Jones Day would later insist that the firm was simply raising legitimate, hard-to-settle constitutional questions that only the Supreme Court could adjudicate. As Mike Carvin put it in an email to me, “there is an obvious, dispositive, universally recognized distinction between a (pre-election defensive) challenge to voting rules as unconstitutional . . . and a post-election challenge alleging that the election was stolen because voting rules were broken when the ballots were cast and counted. The former is universally accepted as being in the best traditions of the bar because it is, among other things, the only way to determine whether a voting rule is constitutional or not.” (The firm didn’t participate in the outlandish vote-rigging lawsuits that Trump and his allies would file in the weeks ahead.)

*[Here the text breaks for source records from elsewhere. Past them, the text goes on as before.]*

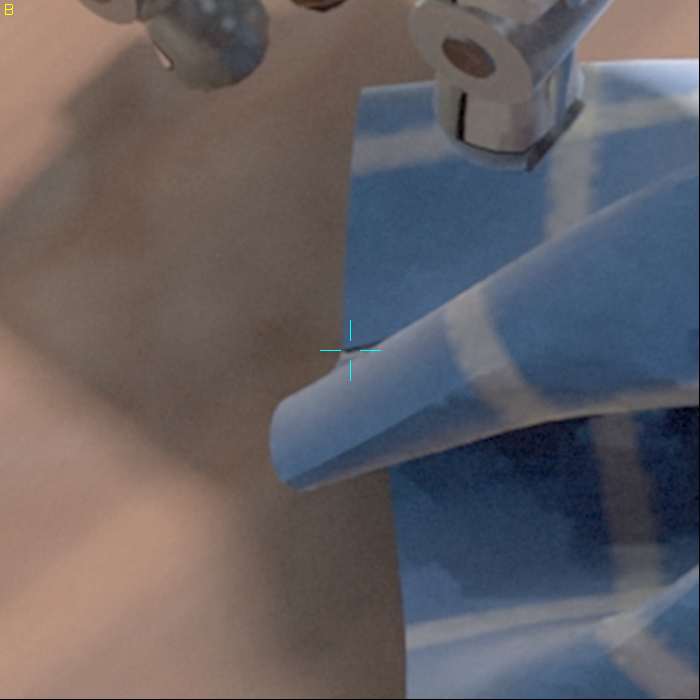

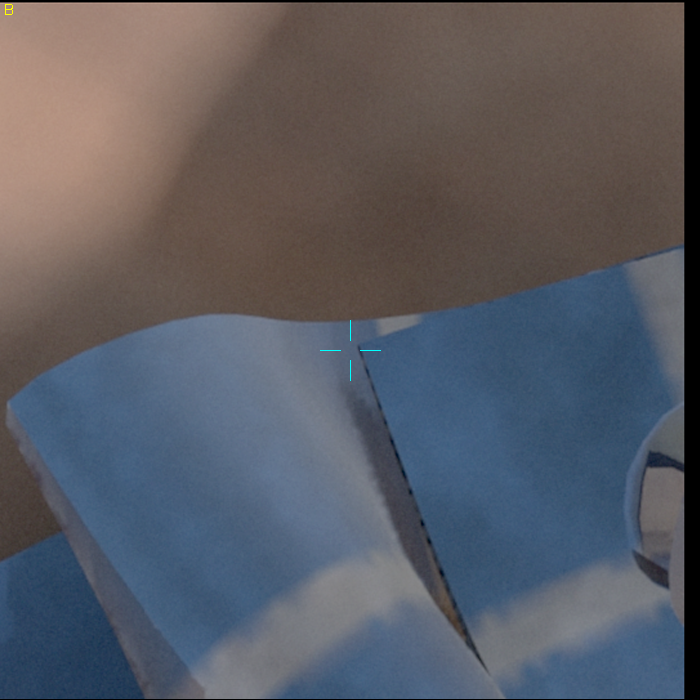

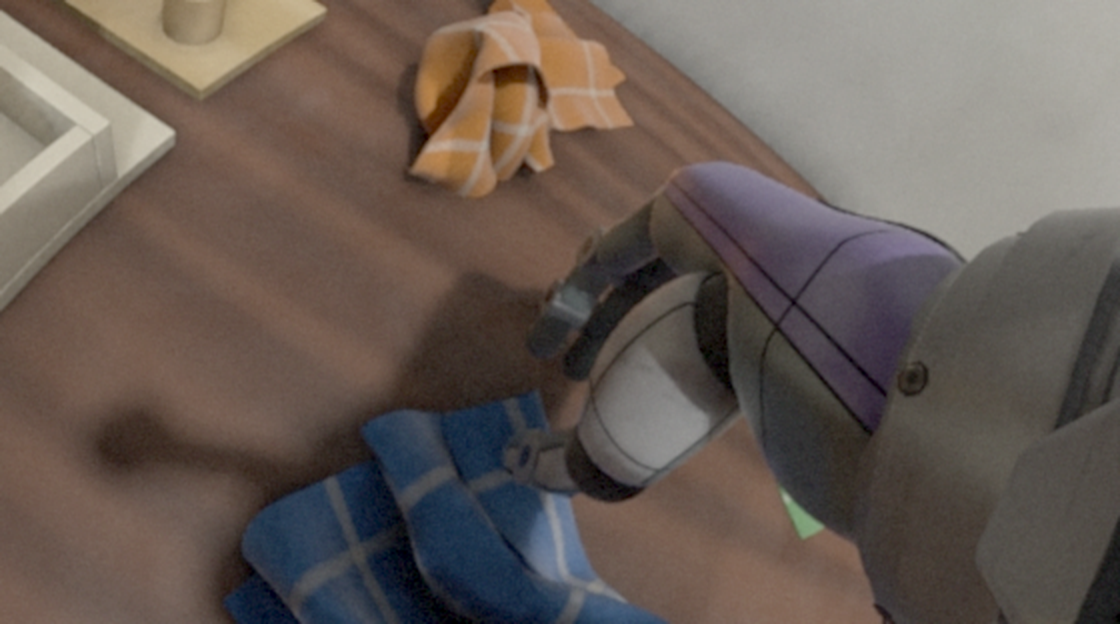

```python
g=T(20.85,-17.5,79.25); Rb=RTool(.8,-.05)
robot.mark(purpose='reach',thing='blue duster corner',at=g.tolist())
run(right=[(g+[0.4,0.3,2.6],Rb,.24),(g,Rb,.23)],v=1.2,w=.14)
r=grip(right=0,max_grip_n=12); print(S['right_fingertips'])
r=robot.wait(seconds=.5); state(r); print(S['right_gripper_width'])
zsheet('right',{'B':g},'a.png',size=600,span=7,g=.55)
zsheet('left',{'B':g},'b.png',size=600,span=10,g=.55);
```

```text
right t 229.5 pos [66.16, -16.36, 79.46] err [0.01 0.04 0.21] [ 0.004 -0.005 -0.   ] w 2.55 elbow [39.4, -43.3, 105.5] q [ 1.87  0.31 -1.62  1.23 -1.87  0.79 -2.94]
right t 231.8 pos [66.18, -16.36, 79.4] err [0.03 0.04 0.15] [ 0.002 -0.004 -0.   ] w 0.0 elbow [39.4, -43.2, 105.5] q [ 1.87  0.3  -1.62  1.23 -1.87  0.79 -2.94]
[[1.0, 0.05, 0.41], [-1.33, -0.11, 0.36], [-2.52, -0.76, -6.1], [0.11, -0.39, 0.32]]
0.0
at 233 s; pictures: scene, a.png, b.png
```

This blurred a basic fact: Jones Day and its lawyers were trying to stop votes from being counted—not because they thought there was something improper underway (there was zero evidence of that), but because they detected an opportunity to use the law to give their side a political edge. In the firm’s calculus, the consequences—fanning fears of fraud that would, two months later, erupt into a violent assault on democracy—were immaterial.
In short, these lawyers were operating just as they had been programmed to do. The same go-all-the-way instincts that led down this road in Pennsylvania had also spurred Jones Day to coach witnesses in the Abbott Laboratories depositions, to make a $10,000 campaign contribution on Charles Keating’s behalf, to hurl ethical allegations to help Walmart, to threaten a small Massachusetts town that dared challenge Big Tobacco. The law had long ago ceased to serve as a vehicle for achieving justice, for assuring fairness. It had become something to exploit. And Jones Day—and, for that matter, the entire modern legal industry—had become really good at doing exactly that.